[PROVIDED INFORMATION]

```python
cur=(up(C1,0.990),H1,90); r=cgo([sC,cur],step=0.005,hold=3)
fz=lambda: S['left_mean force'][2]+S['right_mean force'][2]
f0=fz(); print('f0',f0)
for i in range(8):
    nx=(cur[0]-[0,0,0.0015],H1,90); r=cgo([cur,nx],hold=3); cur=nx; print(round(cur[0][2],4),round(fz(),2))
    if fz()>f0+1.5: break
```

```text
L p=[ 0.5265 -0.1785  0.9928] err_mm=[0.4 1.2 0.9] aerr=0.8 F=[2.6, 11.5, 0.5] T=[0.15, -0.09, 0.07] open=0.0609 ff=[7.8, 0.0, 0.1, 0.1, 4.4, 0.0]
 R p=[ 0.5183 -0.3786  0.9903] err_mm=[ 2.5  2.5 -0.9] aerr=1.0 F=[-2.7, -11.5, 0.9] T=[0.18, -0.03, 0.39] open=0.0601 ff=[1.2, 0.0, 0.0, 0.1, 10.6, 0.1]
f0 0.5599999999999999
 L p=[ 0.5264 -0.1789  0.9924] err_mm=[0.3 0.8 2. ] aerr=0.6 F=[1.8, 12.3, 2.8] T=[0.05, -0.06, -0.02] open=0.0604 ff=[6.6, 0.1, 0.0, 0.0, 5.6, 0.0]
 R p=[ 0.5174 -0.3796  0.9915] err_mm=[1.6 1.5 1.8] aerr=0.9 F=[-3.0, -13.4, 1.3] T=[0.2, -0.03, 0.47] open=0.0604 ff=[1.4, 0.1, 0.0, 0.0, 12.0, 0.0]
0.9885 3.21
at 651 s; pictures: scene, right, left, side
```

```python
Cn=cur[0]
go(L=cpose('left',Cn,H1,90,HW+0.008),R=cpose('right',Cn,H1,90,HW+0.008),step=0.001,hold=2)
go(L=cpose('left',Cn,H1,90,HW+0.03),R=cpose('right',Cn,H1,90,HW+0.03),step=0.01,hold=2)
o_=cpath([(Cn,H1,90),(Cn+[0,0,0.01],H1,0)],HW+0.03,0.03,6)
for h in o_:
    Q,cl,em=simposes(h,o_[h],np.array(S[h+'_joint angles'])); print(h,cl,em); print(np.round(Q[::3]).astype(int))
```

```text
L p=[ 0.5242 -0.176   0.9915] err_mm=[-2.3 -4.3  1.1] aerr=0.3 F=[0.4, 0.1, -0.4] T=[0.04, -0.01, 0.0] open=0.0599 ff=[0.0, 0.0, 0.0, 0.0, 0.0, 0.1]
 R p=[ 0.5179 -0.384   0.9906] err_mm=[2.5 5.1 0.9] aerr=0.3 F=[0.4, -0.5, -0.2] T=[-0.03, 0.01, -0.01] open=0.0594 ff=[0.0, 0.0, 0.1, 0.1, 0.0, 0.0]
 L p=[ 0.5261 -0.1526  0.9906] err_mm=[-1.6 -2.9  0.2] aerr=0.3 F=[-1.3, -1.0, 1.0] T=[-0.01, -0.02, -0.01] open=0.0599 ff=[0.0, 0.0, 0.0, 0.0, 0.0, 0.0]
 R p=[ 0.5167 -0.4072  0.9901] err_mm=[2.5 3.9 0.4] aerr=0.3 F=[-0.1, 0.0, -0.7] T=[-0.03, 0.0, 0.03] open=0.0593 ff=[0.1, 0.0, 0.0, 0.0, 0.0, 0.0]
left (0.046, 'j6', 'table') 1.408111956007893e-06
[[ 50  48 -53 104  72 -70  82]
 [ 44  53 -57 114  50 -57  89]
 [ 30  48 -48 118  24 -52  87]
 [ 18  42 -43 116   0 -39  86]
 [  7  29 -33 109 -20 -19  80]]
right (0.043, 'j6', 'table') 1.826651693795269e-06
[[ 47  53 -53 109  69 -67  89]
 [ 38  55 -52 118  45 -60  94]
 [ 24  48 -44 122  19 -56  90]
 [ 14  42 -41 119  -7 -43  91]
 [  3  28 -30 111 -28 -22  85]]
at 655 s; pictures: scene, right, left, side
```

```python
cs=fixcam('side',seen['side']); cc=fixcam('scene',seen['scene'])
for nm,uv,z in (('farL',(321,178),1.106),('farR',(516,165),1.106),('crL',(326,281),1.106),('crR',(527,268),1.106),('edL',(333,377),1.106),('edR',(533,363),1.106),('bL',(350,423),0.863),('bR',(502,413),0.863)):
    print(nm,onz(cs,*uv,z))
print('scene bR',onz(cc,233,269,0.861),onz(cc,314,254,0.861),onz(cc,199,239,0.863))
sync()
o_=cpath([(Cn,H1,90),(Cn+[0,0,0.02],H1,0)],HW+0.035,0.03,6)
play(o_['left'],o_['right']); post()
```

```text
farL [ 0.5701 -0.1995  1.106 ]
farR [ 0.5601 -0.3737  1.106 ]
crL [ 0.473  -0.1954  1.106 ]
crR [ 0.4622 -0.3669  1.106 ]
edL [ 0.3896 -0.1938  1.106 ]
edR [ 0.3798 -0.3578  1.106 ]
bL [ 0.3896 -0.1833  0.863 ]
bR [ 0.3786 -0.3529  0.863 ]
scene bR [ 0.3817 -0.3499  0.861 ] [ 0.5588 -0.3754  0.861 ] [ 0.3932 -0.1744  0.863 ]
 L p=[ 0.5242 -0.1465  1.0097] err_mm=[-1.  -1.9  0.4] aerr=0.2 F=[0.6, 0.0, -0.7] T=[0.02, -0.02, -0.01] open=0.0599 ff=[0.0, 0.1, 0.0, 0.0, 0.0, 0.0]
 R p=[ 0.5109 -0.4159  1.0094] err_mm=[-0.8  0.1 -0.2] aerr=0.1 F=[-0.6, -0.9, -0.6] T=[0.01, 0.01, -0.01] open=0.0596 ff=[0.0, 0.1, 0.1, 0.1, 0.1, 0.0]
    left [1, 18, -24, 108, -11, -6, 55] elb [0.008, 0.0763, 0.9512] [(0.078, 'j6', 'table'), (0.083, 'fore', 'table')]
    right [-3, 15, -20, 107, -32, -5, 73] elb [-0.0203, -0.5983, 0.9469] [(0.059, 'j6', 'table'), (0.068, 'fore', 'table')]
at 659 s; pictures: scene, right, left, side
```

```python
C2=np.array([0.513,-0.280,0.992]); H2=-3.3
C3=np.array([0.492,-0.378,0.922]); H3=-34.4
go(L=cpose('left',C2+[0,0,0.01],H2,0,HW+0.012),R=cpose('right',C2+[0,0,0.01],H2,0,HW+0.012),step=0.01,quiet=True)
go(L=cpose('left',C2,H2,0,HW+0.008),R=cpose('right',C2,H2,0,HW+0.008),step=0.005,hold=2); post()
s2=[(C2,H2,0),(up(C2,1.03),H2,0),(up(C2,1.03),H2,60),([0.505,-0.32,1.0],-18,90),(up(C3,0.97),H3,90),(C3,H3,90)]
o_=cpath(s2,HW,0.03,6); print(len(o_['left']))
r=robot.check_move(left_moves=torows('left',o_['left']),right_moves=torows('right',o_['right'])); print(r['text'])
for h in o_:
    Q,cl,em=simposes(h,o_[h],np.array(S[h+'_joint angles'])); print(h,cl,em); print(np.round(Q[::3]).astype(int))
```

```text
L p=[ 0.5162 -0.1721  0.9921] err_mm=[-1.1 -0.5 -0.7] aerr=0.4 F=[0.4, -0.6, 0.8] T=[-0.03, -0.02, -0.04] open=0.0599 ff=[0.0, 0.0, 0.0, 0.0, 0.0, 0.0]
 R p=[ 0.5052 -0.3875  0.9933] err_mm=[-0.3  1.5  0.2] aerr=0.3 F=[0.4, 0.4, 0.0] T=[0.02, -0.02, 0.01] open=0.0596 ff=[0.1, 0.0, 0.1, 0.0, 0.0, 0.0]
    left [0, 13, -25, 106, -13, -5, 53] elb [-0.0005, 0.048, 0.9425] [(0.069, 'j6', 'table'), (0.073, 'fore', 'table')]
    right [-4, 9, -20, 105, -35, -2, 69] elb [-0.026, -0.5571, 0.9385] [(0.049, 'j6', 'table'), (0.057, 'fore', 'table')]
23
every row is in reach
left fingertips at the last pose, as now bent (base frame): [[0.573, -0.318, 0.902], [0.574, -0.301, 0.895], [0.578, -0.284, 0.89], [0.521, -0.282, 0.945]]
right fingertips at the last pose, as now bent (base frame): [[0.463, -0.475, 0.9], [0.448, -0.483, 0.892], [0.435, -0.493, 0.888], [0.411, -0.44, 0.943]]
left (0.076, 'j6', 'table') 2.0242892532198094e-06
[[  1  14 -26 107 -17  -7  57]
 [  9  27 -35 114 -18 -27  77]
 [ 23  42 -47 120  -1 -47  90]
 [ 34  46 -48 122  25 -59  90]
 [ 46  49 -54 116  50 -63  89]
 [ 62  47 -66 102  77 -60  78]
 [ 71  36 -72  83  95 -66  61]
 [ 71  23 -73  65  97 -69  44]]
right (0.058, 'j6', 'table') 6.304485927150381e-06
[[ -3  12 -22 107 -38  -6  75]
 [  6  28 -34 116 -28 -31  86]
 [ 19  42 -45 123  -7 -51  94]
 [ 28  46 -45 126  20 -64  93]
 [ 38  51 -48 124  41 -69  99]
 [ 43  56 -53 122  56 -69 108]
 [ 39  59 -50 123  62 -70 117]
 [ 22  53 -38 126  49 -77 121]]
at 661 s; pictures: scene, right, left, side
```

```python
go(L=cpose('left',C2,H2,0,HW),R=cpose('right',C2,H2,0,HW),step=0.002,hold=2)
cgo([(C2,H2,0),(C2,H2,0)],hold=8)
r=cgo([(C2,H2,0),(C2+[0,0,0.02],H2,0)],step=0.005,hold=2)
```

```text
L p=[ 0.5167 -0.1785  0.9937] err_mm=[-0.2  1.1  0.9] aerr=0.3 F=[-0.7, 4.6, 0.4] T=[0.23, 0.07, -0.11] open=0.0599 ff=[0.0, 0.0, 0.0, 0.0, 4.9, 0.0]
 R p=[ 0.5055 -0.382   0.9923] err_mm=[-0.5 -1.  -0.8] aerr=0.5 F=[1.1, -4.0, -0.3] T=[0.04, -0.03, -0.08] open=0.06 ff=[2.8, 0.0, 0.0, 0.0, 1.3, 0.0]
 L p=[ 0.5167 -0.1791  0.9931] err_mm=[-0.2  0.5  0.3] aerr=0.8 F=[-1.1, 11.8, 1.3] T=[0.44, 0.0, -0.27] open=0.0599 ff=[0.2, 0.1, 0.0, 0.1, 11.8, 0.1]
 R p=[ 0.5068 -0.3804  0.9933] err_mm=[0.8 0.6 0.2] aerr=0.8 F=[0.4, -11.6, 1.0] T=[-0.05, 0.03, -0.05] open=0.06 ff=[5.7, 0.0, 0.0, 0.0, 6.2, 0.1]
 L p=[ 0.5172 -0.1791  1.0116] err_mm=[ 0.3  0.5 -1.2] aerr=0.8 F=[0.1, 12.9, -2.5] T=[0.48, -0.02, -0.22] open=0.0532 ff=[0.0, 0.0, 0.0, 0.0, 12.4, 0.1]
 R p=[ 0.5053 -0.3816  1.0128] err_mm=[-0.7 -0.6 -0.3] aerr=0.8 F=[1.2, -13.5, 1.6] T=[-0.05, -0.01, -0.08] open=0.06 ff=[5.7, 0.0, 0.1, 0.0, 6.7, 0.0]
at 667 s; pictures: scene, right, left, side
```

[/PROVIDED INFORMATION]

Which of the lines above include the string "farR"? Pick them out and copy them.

for nm,uv,z in (('farL',(321,178),1.106),('farR',(516,165),1.106),('crL',(326,281),1.106),('crR',(527,268),1.106),('edL',(333,377),1.106),('edR',(533,363),1.106),('bL',(350,423),0.863),('bR',(502,413),0.863)):
farR [ 0.5601 -0.3737  1.106 ]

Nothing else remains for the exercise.